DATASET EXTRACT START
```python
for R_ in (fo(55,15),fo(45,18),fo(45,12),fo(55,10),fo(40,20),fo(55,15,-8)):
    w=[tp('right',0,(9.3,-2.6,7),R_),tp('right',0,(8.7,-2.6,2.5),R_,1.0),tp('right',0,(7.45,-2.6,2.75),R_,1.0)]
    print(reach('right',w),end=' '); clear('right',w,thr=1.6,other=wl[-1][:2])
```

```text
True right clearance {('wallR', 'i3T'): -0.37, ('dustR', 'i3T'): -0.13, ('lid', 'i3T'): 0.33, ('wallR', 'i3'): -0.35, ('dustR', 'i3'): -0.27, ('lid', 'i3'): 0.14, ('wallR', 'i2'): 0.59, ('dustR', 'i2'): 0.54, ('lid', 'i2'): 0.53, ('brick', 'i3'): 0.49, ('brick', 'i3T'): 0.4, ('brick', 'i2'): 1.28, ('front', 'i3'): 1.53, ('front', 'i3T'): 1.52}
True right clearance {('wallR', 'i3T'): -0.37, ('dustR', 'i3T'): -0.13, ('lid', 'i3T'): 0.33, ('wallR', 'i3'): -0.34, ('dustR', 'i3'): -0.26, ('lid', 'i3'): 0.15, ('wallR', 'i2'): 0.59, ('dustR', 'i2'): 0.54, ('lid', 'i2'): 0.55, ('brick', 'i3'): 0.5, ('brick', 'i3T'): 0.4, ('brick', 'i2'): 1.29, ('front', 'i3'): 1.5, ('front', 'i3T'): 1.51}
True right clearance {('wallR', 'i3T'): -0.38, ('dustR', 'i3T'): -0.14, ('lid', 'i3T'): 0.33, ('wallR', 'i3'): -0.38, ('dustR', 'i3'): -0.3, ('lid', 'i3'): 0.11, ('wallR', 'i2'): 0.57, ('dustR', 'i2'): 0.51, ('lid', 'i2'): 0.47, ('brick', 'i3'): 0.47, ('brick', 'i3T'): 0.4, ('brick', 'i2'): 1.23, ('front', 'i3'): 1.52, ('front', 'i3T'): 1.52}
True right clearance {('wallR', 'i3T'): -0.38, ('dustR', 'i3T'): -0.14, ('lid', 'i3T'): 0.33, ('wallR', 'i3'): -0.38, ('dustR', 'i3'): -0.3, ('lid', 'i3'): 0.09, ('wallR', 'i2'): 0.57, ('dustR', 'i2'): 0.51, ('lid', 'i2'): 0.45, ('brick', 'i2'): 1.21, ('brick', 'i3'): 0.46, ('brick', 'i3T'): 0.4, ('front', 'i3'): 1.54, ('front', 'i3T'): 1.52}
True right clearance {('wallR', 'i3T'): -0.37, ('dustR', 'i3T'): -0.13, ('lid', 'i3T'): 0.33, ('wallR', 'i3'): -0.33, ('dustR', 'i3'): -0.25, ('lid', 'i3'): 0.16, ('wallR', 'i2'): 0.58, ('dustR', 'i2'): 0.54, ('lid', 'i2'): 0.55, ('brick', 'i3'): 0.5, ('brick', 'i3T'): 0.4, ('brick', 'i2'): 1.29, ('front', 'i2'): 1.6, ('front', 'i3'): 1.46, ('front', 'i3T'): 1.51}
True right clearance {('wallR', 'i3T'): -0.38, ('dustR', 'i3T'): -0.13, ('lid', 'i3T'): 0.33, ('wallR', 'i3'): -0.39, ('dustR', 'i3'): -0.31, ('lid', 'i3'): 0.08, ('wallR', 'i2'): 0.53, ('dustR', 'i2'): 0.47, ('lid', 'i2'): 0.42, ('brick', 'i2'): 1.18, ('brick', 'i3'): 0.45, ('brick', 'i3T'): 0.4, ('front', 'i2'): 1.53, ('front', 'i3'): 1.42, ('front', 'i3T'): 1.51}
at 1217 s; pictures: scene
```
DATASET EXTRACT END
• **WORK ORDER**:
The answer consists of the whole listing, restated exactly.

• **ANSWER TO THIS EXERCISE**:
```python
for R_ in (fo(55,15),fo(45,18),fo(45,12),fo(55,10),fo(40,20),fo(55,15,-8)):
    w=[tp('right',0,(9.3,-2.6,7),R_),tp('right',0,(8.7,-2.6,2.5),R_,1.0),tp('right',0,(7.45,-2.6,2.75),R_,1.0)]
    print(reach('right',w),end=' '); clear('right',w,thr=1.6,other=wl[-1][:2])
```

```text
True right clearance {('wallR', 'i3T'): -0.37, ('dustR', 'i3T'): -0.13, ('lid', 'i3T'): 0.33, ('wallR', 'i3'): -0.35, ('dustR', 'i3'): -0.27, ('lid', 'i3'): 0.14, ('wallR', 'i2'): 0.59, ('dustR', 'i2'): 0.54, ('lid', 'i2'): 0.53, ('brick', 'i3'): 0.49, ('brick', 'i3T'): 0.4, ('brick', 'i2'): 1.28, ('front', 'i3'): 1.53, ('front', 'i3T'): 1.52}
True right clearance {('wallR', 'i3T'): -0.37, ('dustR', 'i3T'): -0.13, ('lid', 'i3T'): 0.33, ('wallR', 'i3'): -0.34, ('dustR', 'i3'): -0.26, ('lid', 'i3'): 0.15, ('wallR', 'i2'): 0.59, ('dustR', 'i2'): 0.54, ('lid', 'i2'): 0.55, ('brick', 'i3'): 0.5, ('brick', 'i3T'): 0.4, ('brick', 'i2'): 1.29, ('front', 'i3'): 1.5, ('front', 'i3T'): 1.51}
True right clearance {('wallR', 'i3T'): -0.38, ('dustR', 'i3T'): -0.14, ('lid', 'i3T'): 0.33, ('wallR', 'i3'): -0.38, ('dustR', 'i3'): -0.3, ('lid', 'i3'): 0.11, ('wallR', 'i2'): 0.57, ('dustR', 'i2'): 0.51, ('lid', 'i2'): 0.47, ('brick', 'i3'): 0.47, ('brick', 'i3T'): 0.4, ('brick', 'i2'): 1.23, ('front', 'i3'): 1.52, ('front', 'i3T'): 1.52}
True right clearance {('wallR', 'i3T'): -0.38, ('dustR', 'i3T'): -0.14, ('lid', 'i3T'): 0.33, ('wallR', 'i3'): -0.38, ('dustR', 'i3'): -0.3, ('lid', 'i3'): 0.09, ('wallR', 'i2'): 0.57, ('dustR', 'i2'): 0.51, ('lid', 'i2'): 0.45, ('brick', 'i2'): 1.21, ('brick', 'i3'): 0.46, ('brick', 'i3T'): 0.4, ('front', 'i3'): 1.54, ('front', 'i3T'): 1.52}
True right clearance {('wallR', 'i3T'): -0.37, ('dustR', 'i3T'): -0.13, ('lid', 'i3T'): 0.33, ('wallR', 'i3'): -0.33, ('dustR', 'i3'): -0.25, ('lid', 'i3'): 0.16, ('wallR', 'i2'): 0.58, ('dustR', 'i2'): 0.54, ('lid', 'i2'): 0.55, ('brick', 'i3'): 0.5, ('brick', 'i3T'): 0.4, ('brick', 'i2'): 1.29, ('front', 'i2'): 1.6, ('front', 'i3'): 1.46, ('front', 'i3T'): 1.51}
True right clearance {('wallR', 'i3T'): -0.38, ('dustR', 'i3T'): -0.13, ('lid', 'i3T'): 0.33, ('wallR', 'i3'): -0.39, ('dustR', 'i3'): -0.31, ('lid', 'i3'): 0.08, ('wallR', 'i2'): 0.53, ('dustR', 'i2'): 0.47, ('lid', 'i2'): 0.42, ('brick', 'i2'): 1.18, ('brick', 'i3'): 0.45, ('brick', 'i3T'): 0.4, ('front', 'i2'): 1.53, ('front', 'i3'): 1.42, ('front', 'i3T'): 1.51}
at 1217 s; pictures: scene
```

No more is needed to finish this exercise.